An anonymous reader writes "International Humanitarian Law professor Ludwig Braeckeleer thinks so. In an article published yesterday in the Korean newspaper OhMyNews, he reveals a discovery he made while researching a story on the bombing of Pan Am Flight 103 over Scotland. It turns out that a Wikipedia administrator named SlimVirgin is actually Linda Mack, a woman who as a young graduate in the 1980s was hired by investigative reporter Pierre Salinger of ABC News to help with the investigation. Salinger later came to believe that Mack was actually working for Britain's MI5 on a mission to investigate the bombing and to infiltrate and monitor the news agency. Shortly after her Wikipedia identity was uncovered, many of her edits to articles related to the bombing were permanently removed from the database in an attempt to conceal her identity. This discovery comes only months after another Wikipedia admin was caught lying about his credentials to the press. What can Wikipedia do about those who would use it for their own purposes?"

7 of 428 comments (clear)

  1. Transparency by RunFatBoy.net · · Score: 3, Interesting

    So maybe the question becomes, should those who contribute more (I don't know what the threshold would be) be required to reveal more personal identification details in order to ensure some level of transparency?

    Jim
    http://www.runfatboy.net/ - A workout plan for beginners.

    1. Re:Transparency by Richard+Steiner · · Score: 3, Interesting

      How does Wikipedia handle topics (like certain forms of proprietary technology) where the only published data sources might only exist in non-public forms (e.g., vendor manuals), or may not exist in published form at all anymore (e.g., out of print vendor manuals)?

      --
      Mainframe/UNIX Bit Twiddler and long time Windows/Linux Hobbyist.
      The Theorem Theorem: If If, Then Then.
    2. Re:Transparency by DerekLyons · · Score: 3, Interesting

      Which, in case you weren't been sarcastic, is exactly how Wikipedia does work.

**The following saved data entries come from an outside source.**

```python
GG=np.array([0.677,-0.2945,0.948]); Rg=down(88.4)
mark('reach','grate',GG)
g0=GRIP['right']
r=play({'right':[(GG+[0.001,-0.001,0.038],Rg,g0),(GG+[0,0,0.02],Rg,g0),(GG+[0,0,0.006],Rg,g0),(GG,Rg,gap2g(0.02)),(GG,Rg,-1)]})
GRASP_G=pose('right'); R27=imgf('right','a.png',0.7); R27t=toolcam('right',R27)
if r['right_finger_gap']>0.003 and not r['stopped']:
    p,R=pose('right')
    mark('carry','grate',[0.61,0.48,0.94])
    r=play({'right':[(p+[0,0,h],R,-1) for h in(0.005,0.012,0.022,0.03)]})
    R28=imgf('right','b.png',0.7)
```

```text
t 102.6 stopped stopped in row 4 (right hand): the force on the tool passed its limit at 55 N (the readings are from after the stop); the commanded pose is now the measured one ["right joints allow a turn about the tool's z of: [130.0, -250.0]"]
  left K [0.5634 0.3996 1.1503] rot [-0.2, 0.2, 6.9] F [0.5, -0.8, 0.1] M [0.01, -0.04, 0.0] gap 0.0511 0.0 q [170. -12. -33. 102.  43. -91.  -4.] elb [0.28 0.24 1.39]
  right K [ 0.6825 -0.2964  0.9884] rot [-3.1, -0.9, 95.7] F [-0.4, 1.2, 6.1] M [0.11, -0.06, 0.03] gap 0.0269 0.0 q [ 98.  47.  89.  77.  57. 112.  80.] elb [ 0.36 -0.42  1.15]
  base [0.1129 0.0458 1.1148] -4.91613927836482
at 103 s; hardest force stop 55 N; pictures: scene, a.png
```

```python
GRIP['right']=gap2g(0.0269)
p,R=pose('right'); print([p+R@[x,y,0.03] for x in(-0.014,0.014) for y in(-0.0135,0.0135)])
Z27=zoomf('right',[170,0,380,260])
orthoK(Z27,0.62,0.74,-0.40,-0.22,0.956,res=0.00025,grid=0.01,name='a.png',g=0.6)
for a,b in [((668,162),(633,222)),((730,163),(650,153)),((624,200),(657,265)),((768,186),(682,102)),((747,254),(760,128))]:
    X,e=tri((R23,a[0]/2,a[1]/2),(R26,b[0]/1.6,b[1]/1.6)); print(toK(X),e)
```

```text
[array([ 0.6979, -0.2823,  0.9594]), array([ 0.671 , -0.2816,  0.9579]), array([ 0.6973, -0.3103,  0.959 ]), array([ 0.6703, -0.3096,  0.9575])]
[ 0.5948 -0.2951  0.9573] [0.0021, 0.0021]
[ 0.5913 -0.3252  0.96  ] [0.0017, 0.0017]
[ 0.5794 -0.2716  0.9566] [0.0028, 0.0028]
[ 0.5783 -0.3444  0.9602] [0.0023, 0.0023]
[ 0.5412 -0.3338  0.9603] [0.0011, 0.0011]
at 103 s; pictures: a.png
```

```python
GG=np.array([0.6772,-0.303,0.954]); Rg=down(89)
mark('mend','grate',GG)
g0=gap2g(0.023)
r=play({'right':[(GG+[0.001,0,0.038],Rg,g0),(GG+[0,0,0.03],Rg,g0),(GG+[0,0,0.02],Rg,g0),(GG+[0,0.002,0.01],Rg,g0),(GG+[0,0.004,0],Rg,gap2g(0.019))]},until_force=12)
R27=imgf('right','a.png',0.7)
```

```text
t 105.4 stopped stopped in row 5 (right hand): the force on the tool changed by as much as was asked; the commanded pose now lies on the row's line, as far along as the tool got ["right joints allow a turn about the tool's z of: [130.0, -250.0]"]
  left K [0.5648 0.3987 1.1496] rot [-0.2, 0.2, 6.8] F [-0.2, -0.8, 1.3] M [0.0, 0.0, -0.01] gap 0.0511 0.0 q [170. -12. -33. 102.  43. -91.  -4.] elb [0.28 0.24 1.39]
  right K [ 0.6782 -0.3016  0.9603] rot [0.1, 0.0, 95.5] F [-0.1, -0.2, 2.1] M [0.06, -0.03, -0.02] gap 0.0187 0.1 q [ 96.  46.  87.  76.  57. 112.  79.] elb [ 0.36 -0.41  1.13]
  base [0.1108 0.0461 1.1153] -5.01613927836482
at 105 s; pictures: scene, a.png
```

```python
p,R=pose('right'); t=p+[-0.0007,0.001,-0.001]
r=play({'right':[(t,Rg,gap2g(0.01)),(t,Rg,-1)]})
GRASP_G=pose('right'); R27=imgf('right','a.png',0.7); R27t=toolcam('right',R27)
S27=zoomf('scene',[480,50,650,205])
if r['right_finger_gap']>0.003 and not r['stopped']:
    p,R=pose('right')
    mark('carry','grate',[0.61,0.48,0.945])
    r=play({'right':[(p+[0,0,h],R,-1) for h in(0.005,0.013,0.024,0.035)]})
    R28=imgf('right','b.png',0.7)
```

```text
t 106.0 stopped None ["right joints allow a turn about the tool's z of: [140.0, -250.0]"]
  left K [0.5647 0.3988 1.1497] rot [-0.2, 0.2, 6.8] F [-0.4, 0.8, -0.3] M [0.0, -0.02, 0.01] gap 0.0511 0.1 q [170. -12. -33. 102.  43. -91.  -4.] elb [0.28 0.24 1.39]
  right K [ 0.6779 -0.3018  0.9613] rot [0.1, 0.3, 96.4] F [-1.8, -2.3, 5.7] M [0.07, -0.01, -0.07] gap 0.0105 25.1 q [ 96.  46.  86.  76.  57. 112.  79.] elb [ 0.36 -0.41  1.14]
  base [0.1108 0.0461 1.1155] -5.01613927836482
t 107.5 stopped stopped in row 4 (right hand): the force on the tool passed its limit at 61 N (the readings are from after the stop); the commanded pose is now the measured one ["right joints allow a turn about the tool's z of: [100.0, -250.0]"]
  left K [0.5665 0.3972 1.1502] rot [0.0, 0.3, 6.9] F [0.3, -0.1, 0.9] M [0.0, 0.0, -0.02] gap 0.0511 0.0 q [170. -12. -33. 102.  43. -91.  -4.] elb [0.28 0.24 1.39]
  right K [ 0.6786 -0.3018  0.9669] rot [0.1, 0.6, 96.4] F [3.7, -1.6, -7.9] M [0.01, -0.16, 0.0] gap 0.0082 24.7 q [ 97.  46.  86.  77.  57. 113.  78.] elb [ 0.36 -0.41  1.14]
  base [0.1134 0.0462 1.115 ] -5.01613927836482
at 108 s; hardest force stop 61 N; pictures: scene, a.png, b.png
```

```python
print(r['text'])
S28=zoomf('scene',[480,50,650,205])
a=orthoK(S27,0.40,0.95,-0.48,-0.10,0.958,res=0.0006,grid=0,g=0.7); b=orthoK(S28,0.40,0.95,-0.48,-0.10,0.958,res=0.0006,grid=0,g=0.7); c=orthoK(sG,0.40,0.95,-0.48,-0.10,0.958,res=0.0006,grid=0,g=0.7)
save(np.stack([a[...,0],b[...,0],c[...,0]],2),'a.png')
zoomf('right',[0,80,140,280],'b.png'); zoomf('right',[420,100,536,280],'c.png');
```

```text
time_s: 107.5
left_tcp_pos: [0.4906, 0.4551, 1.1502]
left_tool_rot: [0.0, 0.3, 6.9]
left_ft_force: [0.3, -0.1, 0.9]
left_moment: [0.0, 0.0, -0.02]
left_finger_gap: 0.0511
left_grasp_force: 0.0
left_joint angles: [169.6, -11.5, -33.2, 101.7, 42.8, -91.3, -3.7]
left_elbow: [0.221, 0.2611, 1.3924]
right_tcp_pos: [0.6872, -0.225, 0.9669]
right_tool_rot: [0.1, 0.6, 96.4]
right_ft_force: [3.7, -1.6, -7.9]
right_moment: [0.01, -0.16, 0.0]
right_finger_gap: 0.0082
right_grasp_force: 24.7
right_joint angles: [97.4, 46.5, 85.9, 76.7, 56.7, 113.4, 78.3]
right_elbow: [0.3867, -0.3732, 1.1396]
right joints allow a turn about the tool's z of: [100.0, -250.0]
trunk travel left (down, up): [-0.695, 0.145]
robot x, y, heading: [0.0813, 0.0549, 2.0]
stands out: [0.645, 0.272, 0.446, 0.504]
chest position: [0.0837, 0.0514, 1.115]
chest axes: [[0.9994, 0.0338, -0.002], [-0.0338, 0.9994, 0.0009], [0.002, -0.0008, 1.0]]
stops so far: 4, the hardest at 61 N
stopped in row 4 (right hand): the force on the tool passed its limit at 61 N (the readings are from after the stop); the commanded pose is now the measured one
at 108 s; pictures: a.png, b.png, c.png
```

Stuff that isn't common knowledge having to be referenced is the cardinal rule of Wikipedia.

      And that's been one of the key problems I've had with the Wikipedia from the beginning... Common knowledge to who ? Just because it's not common knowledge J. Random User, doesn't mean it's not common knowledge to a smaller more specialized community.
       
      Heck, I was reading some articles on Pokemon last night (watched the cartoon out of boredom, decided to learn more), and very few statements presented as facts had any references - maybe they are common knowledge to Pokemon fans, but not to me. On the flip side, numerous edits I made to specialized articles that contained material that was common knowledge among folks active in that field were reverted because I couldn't provide a reference. Others were reverted because my reference was an extremely specialized $120 book - which contradicts the material available on the web.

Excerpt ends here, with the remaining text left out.